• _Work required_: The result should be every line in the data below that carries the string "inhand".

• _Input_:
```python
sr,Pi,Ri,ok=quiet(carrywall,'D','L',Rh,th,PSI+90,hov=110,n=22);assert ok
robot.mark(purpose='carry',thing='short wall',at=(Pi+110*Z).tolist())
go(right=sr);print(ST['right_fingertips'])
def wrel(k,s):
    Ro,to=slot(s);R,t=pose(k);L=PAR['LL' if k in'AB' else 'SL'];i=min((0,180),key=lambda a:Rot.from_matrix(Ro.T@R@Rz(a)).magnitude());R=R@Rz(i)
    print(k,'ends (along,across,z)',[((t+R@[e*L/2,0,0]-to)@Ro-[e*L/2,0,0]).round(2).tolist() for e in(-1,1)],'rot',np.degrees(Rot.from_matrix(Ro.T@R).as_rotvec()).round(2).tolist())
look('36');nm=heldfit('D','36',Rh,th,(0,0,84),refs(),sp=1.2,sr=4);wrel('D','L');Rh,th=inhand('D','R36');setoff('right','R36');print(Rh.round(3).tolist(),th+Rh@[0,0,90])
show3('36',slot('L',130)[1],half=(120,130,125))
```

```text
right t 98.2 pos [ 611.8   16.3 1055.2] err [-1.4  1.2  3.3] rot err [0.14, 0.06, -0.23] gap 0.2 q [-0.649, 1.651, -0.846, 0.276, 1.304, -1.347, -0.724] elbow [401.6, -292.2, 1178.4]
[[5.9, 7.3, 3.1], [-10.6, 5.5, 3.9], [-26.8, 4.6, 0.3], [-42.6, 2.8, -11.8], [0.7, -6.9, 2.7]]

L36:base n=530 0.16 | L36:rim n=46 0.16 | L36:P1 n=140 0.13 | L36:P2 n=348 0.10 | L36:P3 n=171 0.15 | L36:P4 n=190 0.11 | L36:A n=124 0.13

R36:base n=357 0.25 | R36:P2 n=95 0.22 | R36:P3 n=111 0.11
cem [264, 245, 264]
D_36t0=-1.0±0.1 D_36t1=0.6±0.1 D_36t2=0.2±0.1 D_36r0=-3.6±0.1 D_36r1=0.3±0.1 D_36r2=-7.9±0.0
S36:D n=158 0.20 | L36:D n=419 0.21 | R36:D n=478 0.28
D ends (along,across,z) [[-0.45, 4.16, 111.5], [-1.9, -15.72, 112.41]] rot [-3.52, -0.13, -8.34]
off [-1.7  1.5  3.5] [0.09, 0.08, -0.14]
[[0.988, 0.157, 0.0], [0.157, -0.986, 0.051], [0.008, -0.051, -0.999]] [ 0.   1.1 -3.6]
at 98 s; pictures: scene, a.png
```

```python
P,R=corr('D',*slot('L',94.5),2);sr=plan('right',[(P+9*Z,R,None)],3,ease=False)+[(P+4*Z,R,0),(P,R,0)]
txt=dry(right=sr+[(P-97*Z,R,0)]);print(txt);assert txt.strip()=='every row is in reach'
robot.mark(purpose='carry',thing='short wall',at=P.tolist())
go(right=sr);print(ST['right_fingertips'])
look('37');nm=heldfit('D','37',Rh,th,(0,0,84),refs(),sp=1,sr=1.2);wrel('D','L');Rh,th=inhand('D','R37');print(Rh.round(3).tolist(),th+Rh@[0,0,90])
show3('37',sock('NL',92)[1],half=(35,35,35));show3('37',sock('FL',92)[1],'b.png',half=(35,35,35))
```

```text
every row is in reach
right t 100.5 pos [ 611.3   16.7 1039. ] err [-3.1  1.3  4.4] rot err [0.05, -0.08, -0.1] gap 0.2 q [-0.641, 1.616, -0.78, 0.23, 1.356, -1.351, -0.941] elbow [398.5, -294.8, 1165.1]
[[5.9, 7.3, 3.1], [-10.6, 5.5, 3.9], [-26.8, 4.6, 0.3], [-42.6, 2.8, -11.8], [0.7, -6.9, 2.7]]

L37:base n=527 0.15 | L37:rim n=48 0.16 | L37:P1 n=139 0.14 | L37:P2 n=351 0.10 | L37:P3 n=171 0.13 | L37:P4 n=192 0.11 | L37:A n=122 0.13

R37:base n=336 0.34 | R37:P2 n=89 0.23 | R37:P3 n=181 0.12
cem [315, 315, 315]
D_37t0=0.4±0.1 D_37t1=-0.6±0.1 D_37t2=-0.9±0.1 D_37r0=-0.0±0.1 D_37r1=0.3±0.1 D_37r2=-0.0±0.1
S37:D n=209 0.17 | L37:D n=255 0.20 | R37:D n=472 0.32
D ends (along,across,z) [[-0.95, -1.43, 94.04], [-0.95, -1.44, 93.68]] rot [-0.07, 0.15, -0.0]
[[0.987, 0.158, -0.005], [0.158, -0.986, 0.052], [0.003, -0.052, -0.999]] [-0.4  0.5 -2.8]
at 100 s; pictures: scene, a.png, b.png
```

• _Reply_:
look('36');nm=heldfit('D','36',Rh,th,(0,0,84),refs(),sp=1.2,sr=4);wrel('D','L');Rh,th=inhand('D','R36');setoff('right','R36');print(Rh.round(3).tolist(),th+Rh@[0,0,90])
look('37');nm=heldfit('D','37',Rh,th,(0,0,84),refs(),sp=1,sr=1.2);wrel('D','L');Rh,th=inhand('D','R37');print(Rh.round(3).tolist(),th+Rh@[0,0,90])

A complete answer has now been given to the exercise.